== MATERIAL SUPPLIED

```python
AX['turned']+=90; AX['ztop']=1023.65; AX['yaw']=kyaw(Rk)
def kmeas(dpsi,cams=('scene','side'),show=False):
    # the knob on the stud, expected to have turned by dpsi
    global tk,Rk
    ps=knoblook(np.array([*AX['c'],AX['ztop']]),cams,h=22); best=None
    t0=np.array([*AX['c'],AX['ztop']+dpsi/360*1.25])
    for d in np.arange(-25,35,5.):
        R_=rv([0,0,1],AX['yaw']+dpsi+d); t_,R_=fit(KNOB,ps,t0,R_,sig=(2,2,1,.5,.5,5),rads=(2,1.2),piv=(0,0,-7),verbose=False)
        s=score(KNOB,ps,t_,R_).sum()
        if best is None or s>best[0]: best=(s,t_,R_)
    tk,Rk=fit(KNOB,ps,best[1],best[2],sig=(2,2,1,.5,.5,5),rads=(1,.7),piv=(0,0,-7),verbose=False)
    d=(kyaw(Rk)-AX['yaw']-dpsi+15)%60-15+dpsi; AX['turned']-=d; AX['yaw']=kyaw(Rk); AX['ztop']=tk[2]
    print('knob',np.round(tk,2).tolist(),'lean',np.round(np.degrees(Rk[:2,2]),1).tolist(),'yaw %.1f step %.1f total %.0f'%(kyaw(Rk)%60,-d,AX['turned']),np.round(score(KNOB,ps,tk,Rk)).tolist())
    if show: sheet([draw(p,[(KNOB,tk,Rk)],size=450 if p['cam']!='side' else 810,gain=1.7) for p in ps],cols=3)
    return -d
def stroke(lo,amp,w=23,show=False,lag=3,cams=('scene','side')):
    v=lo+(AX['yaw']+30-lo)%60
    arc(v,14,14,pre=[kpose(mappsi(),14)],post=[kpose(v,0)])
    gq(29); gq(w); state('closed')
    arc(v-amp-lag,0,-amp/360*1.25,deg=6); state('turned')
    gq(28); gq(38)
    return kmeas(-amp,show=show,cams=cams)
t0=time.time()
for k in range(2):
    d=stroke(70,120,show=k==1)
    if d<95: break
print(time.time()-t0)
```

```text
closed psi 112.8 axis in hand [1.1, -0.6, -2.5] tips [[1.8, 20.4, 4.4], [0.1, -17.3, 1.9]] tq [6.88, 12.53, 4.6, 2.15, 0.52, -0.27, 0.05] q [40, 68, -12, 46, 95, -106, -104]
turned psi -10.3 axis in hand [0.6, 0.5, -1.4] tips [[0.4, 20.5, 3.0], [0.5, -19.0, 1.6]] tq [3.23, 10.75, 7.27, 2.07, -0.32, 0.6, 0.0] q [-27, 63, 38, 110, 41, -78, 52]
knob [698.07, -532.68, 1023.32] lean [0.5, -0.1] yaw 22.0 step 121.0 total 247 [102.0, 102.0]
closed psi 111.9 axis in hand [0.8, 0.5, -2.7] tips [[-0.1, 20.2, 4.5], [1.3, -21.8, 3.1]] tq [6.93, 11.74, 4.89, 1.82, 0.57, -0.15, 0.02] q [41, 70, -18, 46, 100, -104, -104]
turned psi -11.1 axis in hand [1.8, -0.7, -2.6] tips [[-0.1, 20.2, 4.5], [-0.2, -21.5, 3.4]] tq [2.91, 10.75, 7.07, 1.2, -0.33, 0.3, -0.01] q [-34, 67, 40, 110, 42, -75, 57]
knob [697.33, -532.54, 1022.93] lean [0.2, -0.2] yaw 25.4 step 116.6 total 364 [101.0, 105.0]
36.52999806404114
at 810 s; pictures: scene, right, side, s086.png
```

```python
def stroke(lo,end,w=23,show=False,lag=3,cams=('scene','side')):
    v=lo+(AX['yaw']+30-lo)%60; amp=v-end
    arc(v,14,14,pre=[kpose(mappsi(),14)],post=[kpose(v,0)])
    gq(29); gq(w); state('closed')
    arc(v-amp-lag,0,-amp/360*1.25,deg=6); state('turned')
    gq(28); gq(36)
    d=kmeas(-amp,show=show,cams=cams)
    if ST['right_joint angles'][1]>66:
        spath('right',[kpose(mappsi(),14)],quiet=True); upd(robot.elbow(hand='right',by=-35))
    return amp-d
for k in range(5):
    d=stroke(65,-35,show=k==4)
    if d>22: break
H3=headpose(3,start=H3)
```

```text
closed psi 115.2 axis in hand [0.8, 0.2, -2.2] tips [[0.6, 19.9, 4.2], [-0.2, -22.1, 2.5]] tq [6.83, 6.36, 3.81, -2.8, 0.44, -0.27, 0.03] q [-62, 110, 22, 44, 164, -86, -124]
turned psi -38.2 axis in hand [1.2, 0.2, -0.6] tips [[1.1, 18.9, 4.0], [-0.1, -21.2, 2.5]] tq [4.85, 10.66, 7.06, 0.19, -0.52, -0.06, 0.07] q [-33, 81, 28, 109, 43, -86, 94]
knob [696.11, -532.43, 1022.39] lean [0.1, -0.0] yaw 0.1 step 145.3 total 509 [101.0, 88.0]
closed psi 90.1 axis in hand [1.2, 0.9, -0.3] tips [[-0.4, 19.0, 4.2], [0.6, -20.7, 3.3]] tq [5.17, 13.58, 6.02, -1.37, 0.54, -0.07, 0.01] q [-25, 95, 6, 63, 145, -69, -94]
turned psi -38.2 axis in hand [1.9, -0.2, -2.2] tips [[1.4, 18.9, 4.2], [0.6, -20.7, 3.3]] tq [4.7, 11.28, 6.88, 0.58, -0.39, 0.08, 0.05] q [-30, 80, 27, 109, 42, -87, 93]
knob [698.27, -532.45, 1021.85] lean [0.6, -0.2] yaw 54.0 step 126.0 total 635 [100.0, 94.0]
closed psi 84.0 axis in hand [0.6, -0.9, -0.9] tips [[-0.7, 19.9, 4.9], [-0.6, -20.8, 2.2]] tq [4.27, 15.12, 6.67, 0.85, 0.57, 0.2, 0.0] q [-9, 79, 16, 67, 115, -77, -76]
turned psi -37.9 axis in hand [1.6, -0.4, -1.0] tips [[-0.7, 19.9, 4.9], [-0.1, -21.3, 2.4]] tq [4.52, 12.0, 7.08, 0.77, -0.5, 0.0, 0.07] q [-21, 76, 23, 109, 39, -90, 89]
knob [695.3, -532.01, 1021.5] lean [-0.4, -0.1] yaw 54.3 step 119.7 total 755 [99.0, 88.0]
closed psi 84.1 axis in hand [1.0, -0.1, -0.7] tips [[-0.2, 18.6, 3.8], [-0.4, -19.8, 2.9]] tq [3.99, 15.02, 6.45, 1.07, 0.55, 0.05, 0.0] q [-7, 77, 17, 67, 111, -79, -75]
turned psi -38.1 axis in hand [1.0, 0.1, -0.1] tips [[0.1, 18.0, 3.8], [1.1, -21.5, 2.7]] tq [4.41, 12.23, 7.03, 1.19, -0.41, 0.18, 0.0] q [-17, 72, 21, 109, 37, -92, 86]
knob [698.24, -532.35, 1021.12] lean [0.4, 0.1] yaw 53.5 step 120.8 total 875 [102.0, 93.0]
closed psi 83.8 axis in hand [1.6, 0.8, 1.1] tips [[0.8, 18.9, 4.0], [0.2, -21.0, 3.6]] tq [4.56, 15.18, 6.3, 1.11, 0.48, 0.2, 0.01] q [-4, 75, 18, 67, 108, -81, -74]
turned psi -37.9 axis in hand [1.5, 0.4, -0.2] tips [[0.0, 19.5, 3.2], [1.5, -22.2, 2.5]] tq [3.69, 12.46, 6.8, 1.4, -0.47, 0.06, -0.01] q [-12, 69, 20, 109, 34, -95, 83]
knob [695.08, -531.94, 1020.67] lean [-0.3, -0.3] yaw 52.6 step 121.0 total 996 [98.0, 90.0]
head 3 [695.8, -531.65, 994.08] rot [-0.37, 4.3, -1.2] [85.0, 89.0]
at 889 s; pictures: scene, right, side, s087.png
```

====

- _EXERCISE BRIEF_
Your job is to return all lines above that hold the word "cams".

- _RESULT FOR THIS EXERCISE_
def kmeas(dpsi,cams=('scene','side'),show=False):
    ps=knoblook(np.array([*AX['c'],AX['ztop']]),cams,h=22); best=None
def stroke(lo,amp,w=23,show=False,lag=3,cams=('scene','side')):
    return kmeas(-amp,show=show,cams=cams)
def stroke(lo,end,w=23,show=False,lag=3,cams=('scene','side')):
    d=kmeas(-amp,show=show,cams=cams)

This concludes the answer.